Military members and retirees, including Tricare for Life users, are used to slight drug price co-pay increases year over year.

But when fees for 90-day supplies for prescription drugs received through the system's mail-order pharmacy, Express Scripts, went from free to $7 on Feb. 1, many Tricare for Life users said they were blindsided. They had been told they would be largely exempt from a series of major Tricare changes rolled out Jan. 1, including higher co-pays and enrollment fees.

So why were they now being billed for drugs that had been free? The answer is that the Feb. 1 drug price increases and the Jan. 1 Tricare changes are entirely unrelated. But Tricare for Life users still wondered where, exactly, these changes came from.

Related: Tricare for Life Users React to Pharmacy Fee Increase

That history lies in the 2018 National Defense Authorization Act, and a section that makes permanent a protection for military survivors against a measure known as the "widows tax."

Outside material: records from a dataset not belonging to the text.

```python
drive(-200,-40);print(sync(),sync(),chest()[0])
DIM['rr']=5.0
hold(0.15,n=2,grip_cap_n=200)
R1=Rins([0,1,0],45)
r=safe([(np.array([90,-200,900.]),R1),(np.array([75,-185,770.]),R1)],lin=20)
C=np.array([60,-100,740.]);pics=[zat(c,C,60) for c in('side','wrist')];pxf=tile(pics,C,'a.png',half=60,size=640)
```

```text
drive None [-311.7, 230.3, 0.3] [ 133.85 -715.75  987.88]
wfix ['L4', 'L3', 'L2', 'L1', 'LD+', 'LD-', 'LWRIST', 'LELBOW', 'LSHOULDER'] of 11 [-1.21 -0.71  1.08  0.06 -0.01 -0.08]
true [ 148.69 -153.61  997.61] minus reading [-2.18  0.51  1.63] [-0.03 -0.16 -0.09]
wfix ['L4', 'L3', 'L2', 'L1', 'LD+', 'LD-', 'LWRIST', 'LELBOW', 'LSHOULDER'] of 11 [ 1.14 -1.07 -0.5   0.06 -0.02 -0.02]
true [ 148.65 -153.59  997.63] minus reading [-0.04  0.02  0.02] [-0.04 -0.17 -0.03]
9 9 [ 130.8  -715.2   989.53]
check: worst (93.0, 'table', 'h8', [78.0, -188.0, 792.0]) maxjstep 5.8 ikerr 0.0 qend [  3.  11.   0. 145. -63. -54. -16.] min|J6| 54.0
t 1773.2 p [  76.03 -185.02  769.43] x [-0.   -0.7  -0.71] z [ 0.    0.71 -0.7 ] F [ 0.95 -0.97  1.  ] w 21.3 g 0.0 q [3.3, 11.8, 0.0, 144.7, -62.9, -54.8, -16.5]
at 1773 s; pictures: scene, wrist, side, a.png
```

That measure required that any money received from the Survivor Benefit Plan (SBP) by a new widow or widower whose spouse died from a service-related cause be offset dollar-to-dollar by the money he or she could receive from the Dependency and Indemnity Compensation program. The fix, which had been set to expire this year, reduced the amount of that offset.

Some members of Congress wanted to make that fix permanent. But to do so, they had to find a way to pay for it -- to the tune of about $1 billion a year.

The funding solution? Raise pharmacy fees for everyone. That pharmacy cost increase, which impacts all Tricare pharmacy users, was approved in the 2018 National Defense Authorization Act.

As a result, the only places left for beneficiaries to receive medication for free are military treatment facility pharmacies.